The output will be only the string containing this whole word:

world

Match phrase in a string

We are going to use the same “word boundaries” metachracter to match a phrase exactly in a string.

Pattern:

"\\bhello world\\b"

This pattern will find a phrase “hello world”, but not “helloworld”.

Get string between parentheses

  • \\( – opening parenthesis
  • \\) – closing parenthesis
  • (...) – start and end of the match group
  • [^)]* – match any character except “)” zero or more times (use “+” instead of “*” if you want to match one or more times)
import java.util.regex.Matcher;
import java.util.regex.Pattern;

public class Regex
{
    public static void main(String[] args)
    {
        String str1 = "I'm the (First string) to be found. ()?";
        String str2 = "I'm the (SECOND string) to be found. Right? (haha?._,?)";

        Pattern pattern = Pattern.compile(" (([^)]*)\\)");

        matchPattern(str1, pattern);
        matchPattern(str2, pattern);
    }

    private static void matchPattern(String str1, Pattern pattern) {
        Matcher m = pattern.matcher(str1);
        while(m.find()) {
            System.out.println(m.group(1));
        }
    }
}

This version of the program will match empty parentheses as well.

Output:

First string

SECOND string
haha?._,?

Get string between square brackets

Pattern for brackets is much like the pattern between parentheses.
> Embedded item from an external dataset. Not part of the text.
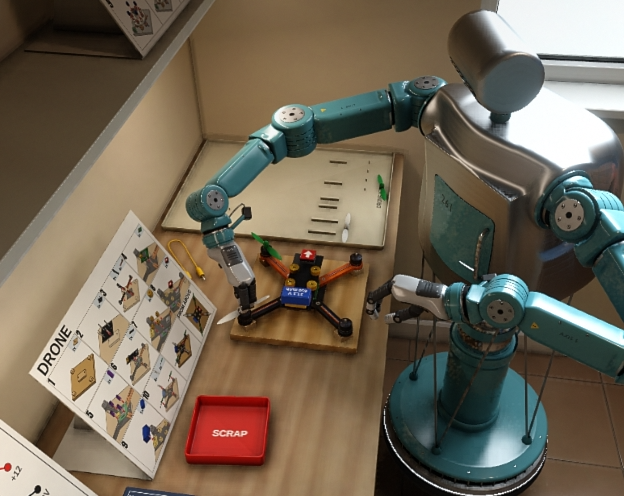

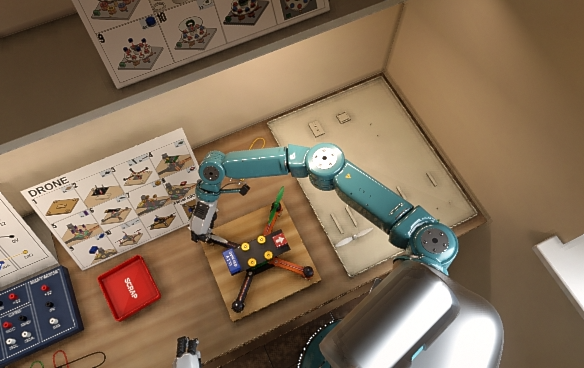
We will have a opening and a closing bracket and a one or more matches of any character except the closing bracket:

"\\[([^]]+)\\]"

Get string between curly braces

"\\{([^}]+)\\}"

Extract string between two characters

Given I would like to extract a string between characters “a” and “b” the pattern will be:

"a(.*)b"

Explanation:

  • a ... b – between characters “a” and “b” (use any other character)
  • (...) – start and end of the match group
  • .* – match any character (.) zero or more times (*)

Java regex example code to find everything between two characters:

import java.util.regex.Matcher;
import java.util.regex.Pattern;

public class Regex
{
    public static void main(String[] args)
    {

        String str1 = "I'm a (string) to be found. []?";
        String str2 = "I'm the hahahb string to be found.";

        Pattern pattern = Pattern.compile("a(.*)b");

        matchPattern(str1, pattern);
        matchPattern(str2, pattern);
    }

    private static void matchPattern(String str1, Pattern pattern) {
        Matcher m = pattern.matcher(str1);
        while(m.find()) {
            System.out.println(m.group(1));
        }
    }
}

Output:

(string) to
hahb string to

Exclude special characters in a string

Given we would like to exclude characters “<", ">“, “$” and “%” from a string, we would use a negative sign before these chars in a regex:

"([^<>%$])"

Example strings:

String str1 = "Hi <there> %s%";
String str2 = "I'm the $$$.";

The output will be:

Hi there s
I’m the .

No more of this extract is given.